Kegiatan tersebut dihadiri oleh setiap paslon dan partai polotik pengusung, unsur forkopimda Kota Palu, TNI – Polri, dan anggota Bawaslu Kota Palu.

Ketua KPU Kota Palu, Idrus menjelaskan, sebagai upaya untuk melayani pemilih maka dibutuhkan tahapan yang akan mempertemukan masyarakat sebagai pemilih dengan calon Wali Kota dan Wakil Wali Kota Palu. tahapan tersebut adalah tahapan kampanye.

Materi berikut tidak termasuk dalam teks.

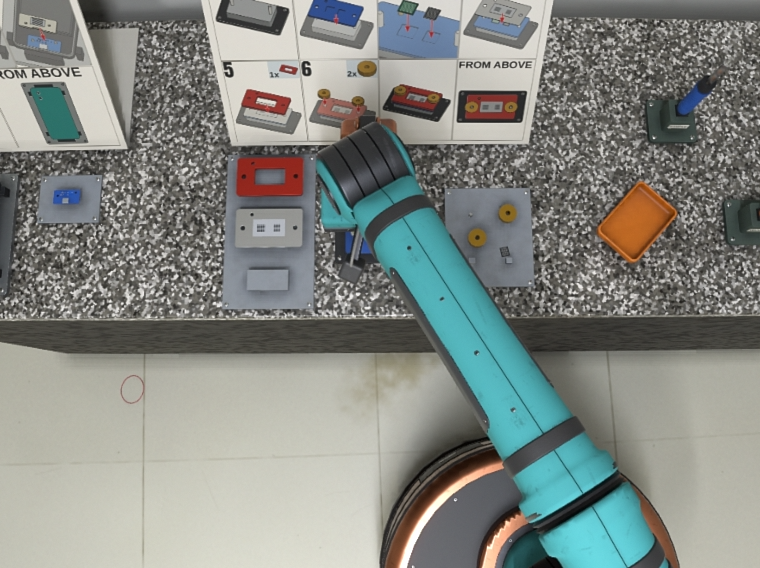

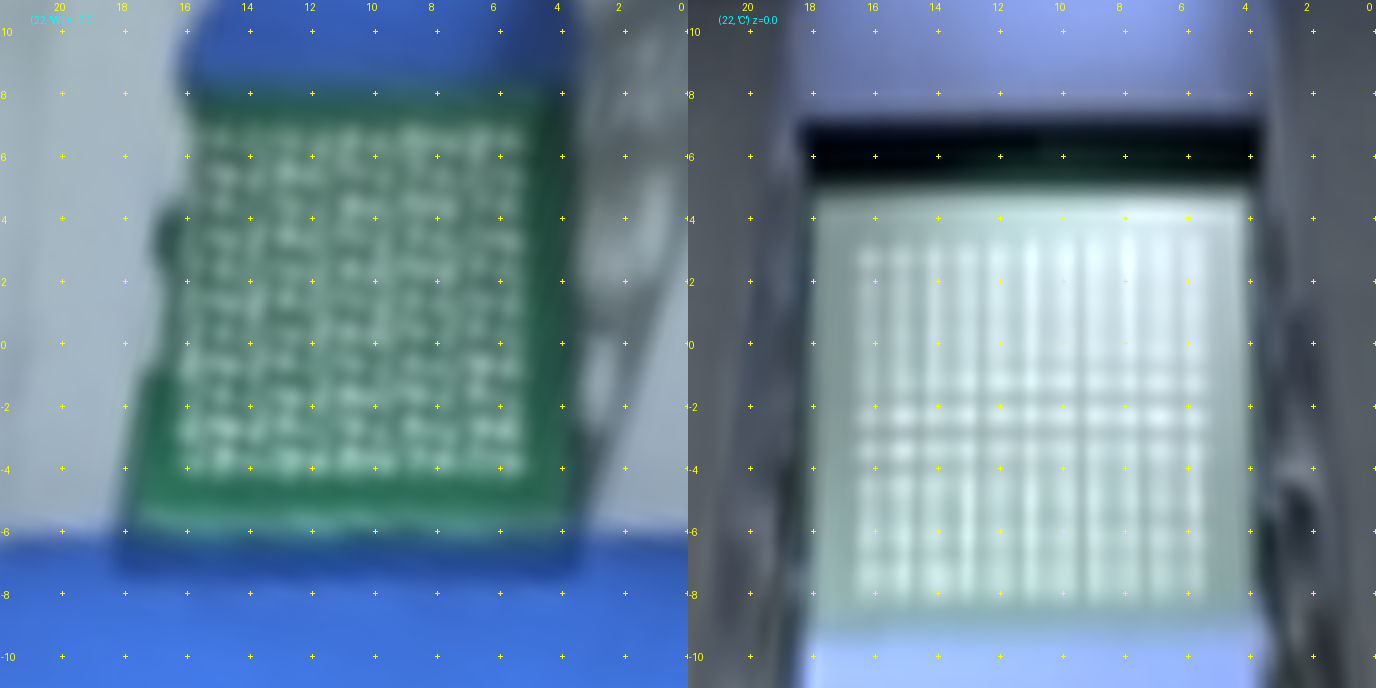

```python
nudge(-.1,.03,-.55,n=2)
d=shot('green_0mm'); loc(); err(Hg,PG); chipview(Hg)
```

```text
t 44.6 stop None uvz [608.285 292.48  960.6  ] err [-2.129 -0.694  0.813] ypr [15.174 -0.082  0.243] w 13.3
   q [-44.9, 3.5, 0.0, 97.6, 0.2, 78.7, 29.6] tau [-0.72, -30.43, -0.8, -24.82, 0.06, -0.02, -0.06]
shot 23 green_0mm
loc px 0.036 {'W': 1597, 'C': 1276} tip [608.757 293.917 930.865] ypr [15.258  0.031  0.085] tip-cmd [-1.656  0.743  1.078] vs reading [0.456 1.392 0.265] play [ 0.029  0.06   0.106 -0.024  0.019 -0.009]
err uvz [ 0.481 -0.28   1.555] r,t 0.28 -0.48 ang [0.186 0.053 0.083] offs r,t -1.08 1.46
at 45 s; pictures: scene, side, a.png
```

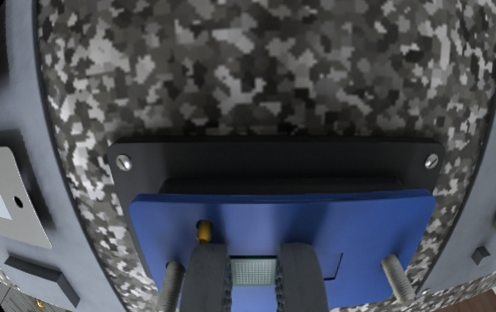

BACA JUGA :  Festival Tampo Lore: Merajut Tradisi, Melestarikan Alam dan Menyambung Langit di Negeri Seribu Megalit

“Paslon Wali Kota dan Wakil Wali Kota diberikan kesempatan oleh aturan yang telah ditetapkan untuk melaksanakan kegiatan kampanye dengan beberapa metode. Mulai dari kampanye pertemuan terbatas, pertemuan tatap muka, dialog, debat publik atau debat terbuka antar paslon,” ungka Ketua KPU Kota Palu, Idrus, selasa (24/09/2024), saat pelaksanaan deklarasi kampanye damai di depan kantor KPU Kota Palu.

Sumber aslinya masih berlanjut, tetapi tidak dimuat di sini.